In Vayikra 14:35 the homeowner states to the priest: “Something like a plague has appeared to me in my house.” In Hebrew: “k’nega nire li babayit.” The Sifra, a collection of halachic midrashim on Vayikra, focuses in on the word “li” – “to me”:”Since it says li (to me) rather than l’ori (to my light) from here they said that “Windows of a dark house may not be opened to examine its tzara’at.'”

The Sifra understands this verse as implying that in order for a house to be officially declared as infested, any infection had to be visible to the naked eye under the lighting conditions that normally prevail in that specific room. (This ruling from the midrash appears also in the Mishnah itself in Negaim 2:3.)

If you chose to, you were permitted to go grubbing around looking for infestations of tzara’at in your house; turning on all the lights, flinging open the windows and searching diligently with a magnifying glass. However, if while doing this, you did indeed discover what looked like an infestation, the house could not yet be declared officially infested. Despite the presence of what looked a lot like tzara’at, the house would not require any purification process.

We can understand why this is the case when we see how the Babylonian Talmud (Sanhedrin 92a) uses this ruling to illustrate a more far-reaching suggestion about how to lead one’s life: “R. Eleazar said: Always be obscure so that you can endure. R. Zera said: We have learned likewise: ‘The windows of a dark house may not be opened to examine its tzara’at.’ This proves it!” And Rashi explains: “It turns out that its very darkness is its salvation, for as long as the priest cannot see it – it isn’t infected with tzara’at.”

Drawing a parallel between a house and a person, this sugya uses the “saving” darkness of the house to teach us to impose a certain “darkness” or obscurity on our lives. Just as the dark house cannot be declared impure, so a life lived without absolute exposure is saved from being declared impure. In other words, a person should not expose all their inner workings to public scrutiny.
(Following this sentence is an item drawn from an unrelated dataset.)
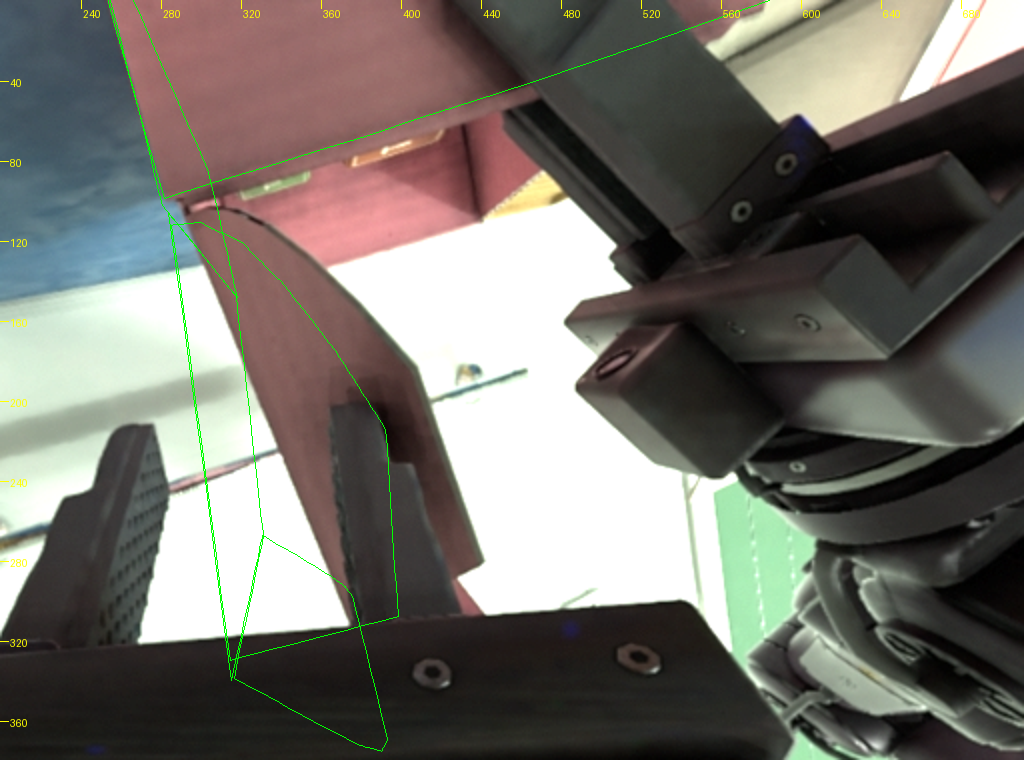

We all contain a dark side, a core of impurity, skeletons in the cupboard, desires and instincts that would seem very ugly if we were to display them to the public.
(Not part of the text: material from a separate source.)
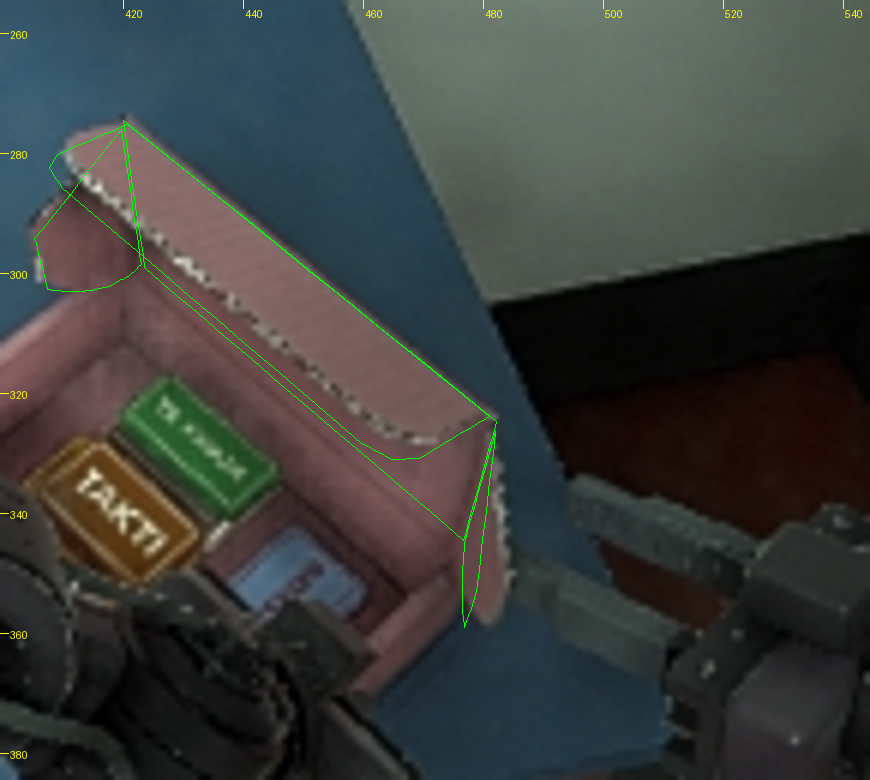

Every home contains fungi and bacteria (not to mention dubious moral practices) if we look hard enough, and every soul contains elements which should be left in the private realm rather than being brought to broad public attention. What constitutes the “natural light” of one’s existence is something worth thinking about, but the principle seems to be clear – an absolutely transparent existence would be unendurable. The public sphere of existence should be played out on a macro-scale leaving the private realm to the magnifying glass and the microscope.

Contrast this with the process of searching for chametz on the night before Pesach. The ritualized search for chametz performed at night is conducted with a ner, a lamp or candle (Mishnah Pesachim 1:1). The Talmud (4a) suggests that the search must be at night because the whole family will be present and because “lamp light is good for searching!”

This second suggestion is perplexing; surely daylight would be better for spotting chametz? The Mishnah Berurah suggests that a night-time search by lamp or candle is not so good at lighting up easy to spot places but it is the only way of lighting up the usually dark inner recesses of cracks and holes. Natural light illuminates the superficial, but obscures the inner recesses; the search for chametz requires the type of unnatural light that penetrates into normally unseen places.